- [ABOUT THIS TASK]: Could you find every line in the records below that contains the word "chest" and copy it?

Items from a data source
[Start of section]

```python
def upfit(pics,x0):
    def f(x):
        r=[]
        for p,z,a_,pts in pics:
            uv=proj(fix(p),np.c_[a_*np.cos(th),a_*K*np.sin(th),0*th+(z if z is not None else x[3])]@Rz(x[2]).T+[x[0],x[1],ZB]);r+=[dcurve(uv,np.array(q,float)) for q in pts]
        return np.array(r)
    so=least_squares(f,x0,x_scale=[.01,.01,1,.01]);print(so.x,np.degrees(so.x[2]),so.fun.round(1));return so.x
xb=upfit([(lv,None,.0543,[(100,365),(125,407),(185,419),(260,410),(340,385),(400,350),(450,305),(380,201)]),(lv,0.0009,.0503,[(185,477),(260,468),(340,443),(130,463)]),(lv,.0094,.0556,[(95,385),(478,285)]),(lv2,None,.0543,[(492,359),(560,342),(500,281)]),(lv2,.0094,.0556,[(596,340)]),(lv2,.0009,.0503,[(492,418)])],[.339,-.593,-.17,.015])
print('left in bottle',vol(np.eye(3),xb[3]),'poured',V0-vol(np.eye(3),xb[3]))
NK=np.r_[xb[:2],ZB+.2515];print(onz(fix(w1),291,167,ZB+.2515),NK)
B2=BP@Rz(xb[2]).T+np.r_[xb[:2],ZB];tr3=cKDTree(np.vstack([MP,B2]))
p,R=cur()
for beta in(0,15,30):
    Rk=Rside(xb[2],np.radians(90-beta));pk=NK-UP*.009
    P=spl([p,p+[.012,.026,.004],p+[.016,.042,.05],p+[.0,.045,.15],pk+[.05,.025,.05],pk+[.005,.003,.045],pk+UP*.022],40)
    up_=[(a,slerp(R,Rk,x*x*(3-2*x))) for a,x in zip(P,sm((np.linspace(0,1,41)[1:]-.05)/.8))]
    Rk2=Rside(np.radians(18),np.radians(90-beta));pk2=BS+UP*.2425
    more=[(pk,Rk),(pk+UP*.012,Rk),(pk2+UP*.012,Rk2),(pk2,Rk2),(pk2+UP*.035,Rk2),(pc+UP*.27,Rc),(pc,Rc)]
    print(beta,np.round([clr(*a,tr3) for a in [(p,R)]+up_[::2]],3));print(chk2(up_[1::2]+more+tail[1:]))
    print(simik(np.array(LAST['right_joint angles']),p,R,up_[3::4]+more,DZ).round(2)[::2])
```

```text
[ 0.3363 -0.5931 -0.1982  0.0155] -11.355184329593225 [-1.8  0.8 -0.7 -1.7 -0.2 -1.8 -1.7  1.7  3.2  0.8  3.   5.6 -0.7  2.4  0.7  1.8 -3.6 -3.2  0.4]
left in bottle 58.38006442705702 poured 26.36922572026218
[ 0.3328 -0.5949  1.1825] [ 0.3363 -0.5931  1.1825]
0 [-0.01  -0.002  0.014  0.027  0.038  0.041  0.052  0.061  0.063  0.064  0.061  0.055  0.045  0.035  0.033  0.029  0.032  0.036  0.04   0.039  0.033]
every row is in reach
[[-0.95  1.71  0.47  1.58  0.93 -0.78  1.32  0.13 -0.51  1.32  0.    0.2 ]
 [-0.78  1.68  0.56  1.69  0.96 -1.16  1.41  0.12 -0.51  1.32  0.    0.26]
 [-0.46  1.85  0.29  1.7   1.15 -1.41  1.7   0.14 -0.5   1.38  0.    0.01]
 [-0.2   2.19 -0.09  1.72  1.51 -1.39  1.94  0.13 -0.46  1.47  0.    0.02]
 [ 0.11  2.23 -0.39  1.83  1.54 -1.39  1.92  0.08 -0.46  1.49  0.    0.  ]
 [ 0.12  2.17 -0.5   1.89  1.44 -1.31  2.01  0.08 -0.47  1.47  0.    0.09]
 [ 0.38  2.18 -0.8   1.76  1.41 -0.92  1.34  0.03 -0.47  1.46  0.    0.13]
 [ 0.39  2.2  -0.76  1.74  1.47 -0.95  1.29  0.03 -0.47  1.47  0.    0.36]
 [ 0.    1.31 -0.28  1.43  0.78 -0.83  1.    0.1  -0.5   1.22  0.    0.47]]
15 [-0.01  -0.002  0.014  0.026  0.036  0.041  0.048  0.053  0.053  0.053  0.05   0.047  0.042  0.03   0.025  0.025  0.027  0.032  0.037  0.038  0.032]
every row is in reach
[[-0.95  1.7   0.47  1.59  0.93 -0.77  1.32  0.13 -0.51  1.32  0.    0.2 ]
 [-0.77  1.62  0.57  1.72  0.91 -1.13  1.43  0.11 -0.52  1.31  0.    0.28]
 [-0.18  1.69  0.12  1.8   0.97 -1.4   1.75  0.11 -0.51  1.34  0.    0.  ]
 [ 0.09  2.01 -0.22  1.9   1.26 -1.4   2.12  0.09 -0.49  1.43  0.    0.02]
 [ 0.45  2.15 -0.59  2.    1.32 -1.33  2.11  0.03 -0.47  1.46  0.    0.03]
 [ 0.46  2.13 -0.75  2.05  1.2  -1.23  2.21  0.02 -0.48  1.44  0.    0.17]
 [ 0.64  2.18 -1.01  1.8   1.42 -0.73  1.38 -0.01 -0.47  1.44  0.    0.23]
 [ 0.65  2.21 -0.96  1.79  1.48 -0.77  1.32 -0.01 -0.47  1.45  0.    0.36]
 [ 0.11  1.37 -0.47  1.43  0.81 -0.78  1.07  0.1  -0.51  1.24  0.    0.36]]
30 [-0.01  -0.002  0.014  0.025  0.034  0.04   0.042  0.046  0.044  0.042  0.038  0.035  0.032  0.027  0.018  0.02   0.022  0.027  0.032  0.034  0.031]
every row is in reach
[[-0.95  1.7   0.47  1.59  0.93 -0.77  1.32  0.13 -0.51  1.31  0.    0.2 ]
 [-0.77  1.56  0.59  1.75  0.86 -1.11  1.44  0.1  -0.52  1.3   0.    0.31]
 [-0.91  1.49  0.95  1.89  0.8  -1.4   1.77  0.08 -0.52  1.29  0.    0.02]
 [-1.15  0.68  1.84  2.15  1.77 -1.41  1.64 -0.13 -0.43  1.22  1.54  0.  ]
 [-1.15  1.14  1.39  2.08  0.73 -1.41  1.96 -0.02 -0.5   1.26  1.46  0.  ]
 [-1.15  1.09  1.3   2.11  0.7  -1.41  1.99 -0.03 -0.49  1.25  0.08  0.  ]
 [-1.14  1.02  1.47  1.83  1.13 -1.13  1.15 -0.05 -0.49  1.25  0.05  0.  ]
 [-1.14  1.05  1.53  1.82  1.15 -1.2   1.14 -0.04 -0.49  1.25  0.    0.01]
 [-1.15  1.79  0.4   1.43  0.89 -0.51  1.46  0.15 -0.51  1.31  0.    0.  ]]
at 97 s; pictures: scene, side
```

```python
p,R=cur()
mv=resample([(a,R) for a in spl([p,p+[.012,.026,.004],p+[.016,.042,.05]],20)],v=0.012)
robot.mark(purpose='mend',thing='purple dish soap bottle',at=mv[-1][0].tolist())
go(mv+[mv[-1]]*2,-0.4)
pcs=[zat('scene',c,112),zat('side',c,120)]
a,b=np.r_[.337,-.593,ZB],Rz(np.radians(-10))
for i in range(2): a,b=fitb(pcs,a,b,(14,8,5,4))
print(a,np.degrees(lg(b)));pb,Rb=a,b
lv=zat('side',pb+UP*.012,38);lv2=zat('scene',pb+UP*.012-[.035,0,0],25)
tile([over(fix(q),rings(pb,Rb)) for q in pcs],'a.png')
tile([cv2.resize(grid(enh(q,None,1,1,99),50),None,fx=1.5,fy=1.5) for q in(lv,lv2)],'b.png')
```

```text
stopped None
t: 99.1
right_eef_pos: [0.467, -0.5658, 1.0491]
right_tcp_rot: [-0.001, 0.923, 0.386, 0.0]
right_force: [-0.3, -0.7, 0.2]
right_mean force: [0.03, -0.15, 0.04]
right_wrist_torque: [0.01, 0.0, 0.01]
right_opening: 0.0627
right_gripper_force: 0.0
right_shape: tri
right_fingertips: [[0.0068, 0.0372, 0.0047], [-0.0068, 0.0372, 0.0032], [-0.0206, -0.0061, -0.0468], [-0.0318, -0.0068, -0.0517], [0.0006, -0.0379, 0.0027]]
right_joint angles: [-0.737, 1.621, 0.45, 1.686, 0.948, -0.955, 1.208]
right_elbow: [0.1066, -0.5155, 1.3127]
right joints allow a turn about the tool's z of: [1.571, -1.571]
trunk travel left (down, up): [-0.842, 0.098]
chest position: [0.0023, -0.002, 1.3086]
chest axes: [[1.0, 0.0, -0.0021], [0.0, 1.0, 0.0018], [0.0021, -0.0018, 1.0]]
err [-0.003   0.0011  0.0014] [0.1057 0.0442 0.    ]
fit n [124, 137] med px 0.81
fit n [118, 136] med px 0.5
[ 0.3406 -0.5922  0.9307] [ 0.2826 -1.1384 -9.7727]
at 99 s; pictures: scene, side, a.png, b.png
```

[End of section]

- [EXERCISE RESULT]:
chest position: [0.0023, -0.002, 1.3086]
chest axes: [[1.0, 0.0, -0.0021], [0.0, 1.0, 0.0018], [0.0021, -0.0018, 1.0]]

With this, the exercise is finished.